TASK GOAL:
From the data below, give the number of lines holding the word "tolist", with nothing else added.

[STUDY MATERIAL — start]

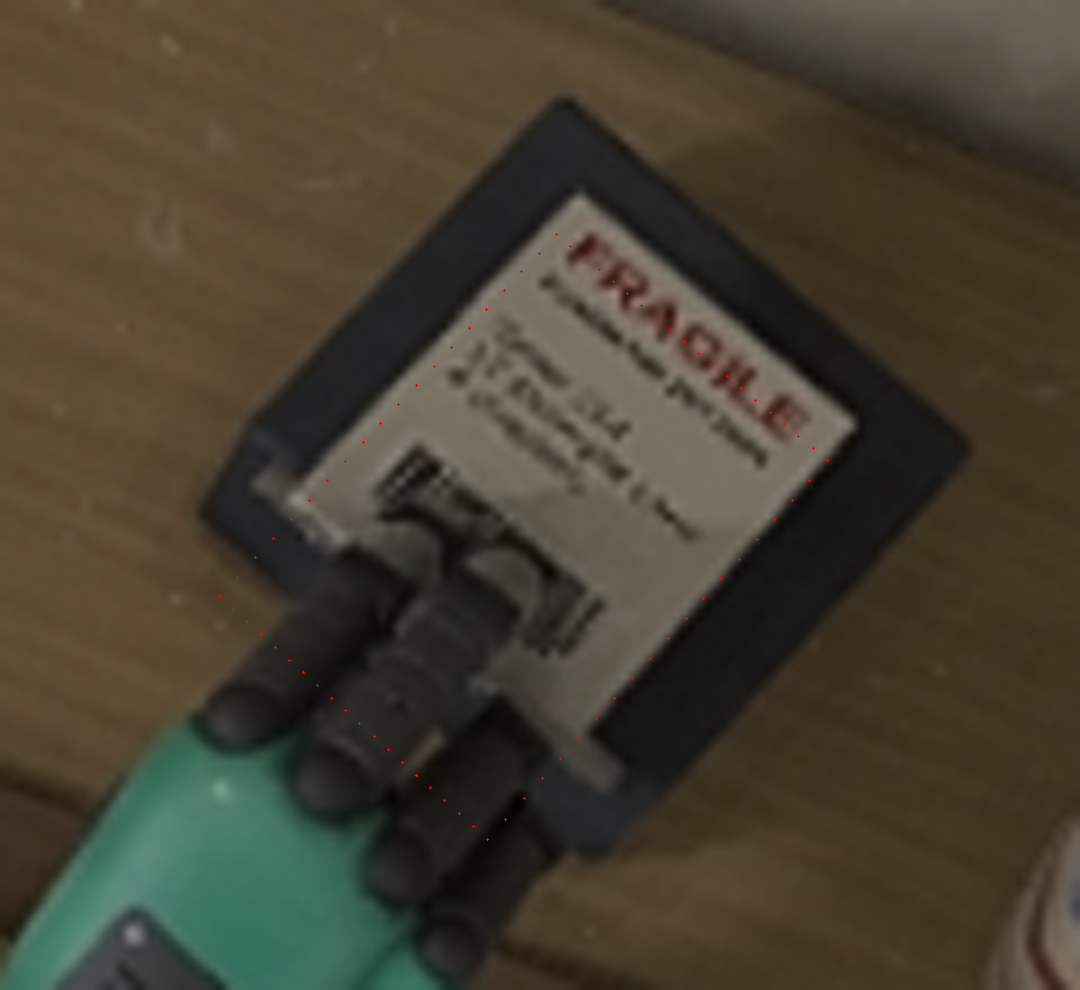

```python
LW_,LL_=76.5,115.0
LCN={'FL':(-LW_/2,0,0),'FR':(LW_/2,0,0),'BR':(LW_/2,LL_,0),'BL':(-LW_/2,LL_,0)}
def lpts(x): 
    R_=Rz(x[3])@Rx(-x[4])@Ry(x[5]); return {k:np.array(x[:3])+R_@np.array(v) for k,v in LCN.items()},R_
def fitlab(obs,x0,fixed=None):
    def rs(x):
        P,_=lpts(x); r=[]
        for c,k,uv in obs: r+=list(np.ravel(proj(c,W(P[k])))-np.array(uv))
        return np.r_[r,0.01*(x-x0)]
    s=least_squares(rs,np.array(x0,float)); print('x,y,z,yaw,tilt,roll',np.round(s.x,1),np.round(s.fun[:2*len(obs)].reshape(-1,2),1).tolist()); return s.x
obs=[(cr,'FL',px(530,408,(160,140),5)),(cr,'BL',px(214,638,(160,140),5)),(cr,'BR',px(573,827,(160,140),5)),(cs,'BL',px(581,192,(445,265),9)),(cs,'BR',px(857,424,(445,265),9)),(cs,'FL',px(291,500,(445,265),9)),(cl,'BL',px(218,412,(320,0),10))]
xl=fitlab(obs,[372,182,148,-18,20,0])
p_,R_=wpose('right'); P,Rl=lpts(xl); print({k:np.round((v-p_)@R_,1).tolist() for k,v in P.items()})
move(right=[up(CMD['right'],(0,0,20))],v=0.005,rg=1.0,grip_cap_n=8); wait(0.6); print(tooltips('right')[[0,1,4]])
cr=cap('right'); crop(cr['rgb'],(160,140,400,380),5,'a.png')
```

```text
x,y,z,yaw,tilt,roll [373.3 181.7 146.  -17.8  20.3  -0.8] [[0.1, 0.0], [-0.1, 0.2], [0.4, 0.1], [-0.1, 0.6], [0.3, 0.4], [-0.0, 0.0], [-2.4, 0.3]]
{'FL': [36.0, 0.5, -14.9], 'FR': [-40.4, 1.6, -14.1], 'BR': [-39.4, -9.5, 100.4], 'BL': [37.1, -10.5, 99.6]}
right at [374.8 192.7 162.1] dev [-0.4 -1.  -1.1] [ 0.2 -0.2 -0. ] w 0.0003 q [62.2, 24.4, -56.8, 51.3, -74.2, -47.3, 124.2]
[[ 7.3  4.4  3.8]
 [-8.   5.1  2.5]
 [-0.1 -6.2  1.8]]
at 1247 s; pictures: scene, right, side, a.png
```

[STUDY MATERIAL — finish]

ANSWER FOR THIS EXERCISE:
2